Freedom from Blog

Don't call it a comeback . . . .

Saturday, June 07, 2008

Beetch Reading

So I'm glad to see that the tenacious one is still fired up about this nomination contest. Any political strategy that can turn TMcD, one of the most steadfast Clintonites of the 1990s, into a Clinton hater . . . brilliant work, Clinton team. They managed to be sort of like the political George Lucas, with the 2008 nomination fight as Phantom Menace, but with extra Jar Jar!

I've actually been back from vacation for the better part of a week, but that week flew by.

Vacation was great, for the most part. As you all know, the powers that be have decided to make getting anywhere (by air) in this day and age a royal pain in the ass, so there's that. And there was lots of driving on hot Southern highways. But the beach house was comfy, and the weather in Gulf Shores was hot.

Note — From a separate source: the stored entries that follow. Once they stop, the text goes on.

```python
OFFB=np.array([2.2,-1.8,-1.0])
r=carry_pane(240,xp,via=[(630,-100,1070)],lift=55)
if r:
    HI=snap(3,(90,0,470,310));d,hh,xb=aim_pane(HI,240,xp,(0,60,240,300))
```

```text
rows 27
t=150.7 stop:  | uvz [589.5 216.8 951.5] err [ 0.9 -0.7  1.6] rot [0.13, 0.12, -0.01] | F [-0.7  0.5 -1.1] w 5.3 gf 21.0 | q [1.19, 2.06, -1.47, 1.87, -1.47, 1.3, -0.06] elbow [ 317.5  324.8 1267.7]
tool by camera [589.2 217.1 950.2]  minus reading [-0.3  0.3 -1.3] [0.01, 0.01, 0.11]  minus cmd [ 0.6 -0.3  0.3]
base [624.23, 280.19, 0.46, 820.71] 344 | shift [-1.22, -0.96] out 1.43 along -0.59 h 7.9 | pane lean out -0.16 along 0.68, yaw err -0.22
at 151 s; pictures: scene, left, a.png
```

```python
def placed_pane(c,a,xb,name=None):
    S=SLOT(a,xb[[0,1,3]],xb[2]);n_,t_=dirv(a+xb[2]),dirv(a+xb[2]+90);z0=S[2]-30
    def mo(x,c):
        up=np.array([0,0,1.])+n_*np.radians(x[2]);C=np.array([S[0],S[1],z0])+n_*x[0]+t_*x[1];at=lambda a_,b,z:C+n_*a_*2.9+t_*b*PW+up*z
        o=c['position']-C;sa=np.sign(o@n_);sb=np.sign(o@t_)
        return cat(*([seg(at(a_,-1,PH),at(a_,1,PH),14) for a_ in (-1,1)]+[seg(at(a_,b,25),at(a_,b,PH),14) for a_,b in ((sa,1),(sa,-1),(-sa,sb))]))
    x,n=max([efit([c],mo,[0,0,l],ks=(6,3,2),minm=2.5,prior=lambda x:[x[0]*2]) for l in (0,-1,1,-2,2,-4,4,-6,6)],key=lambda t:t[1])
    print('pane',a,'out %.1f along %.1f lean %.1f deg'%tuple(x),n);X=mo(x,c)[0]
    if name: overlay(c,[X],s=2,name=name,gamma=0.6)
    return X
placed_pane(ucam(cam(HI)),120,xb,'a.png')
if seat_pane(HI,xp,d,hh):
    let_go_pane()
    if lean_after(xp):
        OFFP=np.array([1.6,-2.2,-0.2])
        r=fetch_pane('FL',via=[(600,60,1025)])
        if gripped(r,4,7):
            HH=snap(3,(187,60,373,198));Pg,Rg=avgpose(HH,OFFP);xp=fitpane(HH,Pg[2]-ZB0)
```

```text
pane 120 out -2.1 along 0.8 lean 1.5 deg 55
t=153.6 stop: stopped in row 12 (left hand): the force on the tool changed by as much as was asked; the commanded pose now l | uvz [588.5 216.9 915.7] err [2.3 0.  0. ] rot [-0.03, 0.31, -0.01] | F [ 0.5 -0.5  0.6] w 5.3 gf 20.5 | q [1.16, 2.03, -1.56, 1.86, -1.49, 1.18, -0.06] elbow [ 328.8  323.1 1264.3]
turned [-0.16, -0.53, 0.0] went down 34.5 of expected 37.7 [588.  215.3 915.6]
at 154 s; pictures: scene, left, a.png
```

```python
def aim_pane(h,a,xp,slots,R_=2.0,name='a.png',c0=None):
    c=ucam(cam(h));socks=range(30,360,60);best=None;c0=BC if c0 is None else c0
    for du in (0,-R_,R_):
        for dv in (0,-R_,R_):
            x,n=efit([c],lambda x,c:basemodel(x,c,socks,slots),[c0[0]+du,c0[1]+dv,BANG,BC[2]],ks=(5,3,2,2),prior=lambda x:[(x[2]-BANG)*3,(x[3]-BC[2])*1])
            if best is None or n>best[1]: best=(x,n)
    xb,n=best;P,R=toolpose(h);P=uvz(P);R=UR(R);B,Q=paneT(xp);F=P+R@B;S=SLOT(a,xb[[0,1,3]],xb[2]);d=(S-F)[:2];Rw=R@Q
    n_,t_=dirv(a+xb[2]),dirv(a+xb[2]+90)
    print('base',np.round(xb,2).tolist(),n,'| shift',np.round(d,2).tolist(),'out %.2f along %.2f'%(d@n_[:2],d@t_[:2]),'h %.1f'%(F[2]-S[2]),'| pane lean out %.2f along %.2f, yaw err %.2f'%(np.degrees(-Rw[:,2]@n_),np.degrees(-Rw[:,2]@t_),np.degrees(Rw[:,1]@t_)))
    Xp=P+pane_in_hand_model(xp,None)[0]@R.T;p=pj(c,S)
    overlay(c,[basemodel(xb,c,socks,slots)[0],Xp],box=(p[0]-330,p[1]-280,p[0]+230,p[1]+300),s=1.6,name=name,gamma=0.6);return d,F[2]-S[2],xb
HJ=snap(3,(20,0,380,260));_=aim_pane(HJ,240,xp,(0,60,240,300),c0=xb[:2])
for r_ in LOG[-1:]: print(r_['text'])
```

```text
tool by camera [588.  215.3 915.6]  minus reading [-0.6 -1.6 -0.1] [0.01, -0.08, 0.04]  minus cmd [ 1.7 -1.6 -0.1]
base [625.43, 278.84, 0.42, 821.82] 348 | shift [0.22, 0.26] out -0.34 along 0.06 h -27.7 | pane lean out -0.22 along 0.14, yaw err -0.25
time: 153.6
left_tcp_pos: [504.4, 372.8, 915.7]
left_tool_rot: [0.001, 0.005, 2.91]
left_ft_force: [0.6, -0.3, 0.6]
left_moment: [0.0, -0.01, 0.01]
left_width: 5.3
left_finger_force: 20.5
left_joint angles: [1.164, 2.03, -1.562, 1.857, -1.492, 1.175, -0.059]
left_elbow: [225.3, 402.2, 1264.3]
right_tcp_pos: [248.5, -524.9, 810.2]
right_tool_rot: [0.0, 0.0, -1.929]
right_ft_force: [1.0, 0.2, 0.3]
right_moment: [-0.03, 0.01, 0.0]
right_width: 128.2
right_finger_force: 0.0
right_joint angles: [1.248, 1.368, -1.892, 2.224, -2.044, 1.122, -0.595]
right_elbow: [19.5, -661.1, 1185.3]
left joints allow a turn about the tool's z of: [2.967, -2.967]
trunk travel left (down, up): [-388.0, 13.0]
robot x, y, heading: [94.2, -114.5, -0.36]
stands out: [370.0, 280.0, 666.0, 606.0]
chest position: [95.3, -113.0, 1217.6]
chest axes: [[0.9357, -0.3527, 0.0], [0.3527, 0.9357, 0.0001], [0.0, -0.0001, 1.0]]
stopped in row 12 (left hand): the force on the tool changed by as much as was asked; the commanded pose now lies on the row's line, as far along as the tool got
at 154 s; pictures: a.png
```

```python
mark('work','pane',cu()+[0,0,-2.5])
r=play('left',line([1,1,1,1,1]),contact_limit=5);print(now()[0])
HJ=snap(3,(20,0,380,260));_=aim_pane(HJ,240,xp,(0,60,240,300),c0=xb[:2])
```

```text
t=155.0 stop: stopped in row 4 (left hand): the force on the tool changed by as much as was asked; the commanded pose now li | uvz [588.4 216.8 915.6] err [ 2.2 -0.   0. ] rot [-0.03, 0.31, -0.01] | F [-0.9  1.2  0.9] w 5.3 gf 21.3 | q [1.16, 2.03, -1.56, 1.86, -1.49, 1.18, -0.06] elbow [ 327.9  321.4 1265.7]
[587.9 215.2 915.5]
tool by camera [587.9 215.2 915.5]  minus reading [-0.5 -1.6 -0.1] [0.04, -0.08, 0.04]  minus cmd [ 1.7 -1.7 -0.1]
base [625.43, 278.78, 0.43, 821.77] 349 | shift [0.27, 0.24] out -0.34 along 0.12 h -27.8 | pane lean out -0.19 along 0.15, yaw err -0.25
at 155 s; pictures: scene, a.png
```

I managed to read five books while on vacation--well, actually four and a half, and I finished one after getting back. So back on pace for the year.

I continue to dig Michael Connelly novels--this trip read The Lincoln Lawyer and The Black Ice this trip. The Black Ice is an excellent noir, not to take anything away from the other one. I am getting pretty close to having read all his novels, so he better write some more. Also read Pelecanos's Night Gardener, which was pretty good, William Gibson's Idoru, which seemed a bit dated to me (and it was published in 1996, so go figure), and Jonathan Lethem's Motherless Brooklyn, which was good but not really my thing, if you get my drift.

With Lethem, the thing is that the writing is too distracting, which reveals one of my preferences, in professional prose and in leisure reading. I like the writing to be direct, even simple, and the story/character/plot to be interesting. I think a lot of writers try to take a pretty uninteresting story, and bland characters, and try to make things interesting with fancy writing. I get annoyed at this. Pretty quickly.

Motherless Brookly also suffers from "gimmick writing," as the narrator of the story has Tourette's. That might strike some folks as clever, but not me. It's a gimmick. In addition to his Tourette's, which may or may not be believable, he's also the most self-reflective faux mobster I've ever encountered in print.

Anyway, I'm going to try to write more. Promise.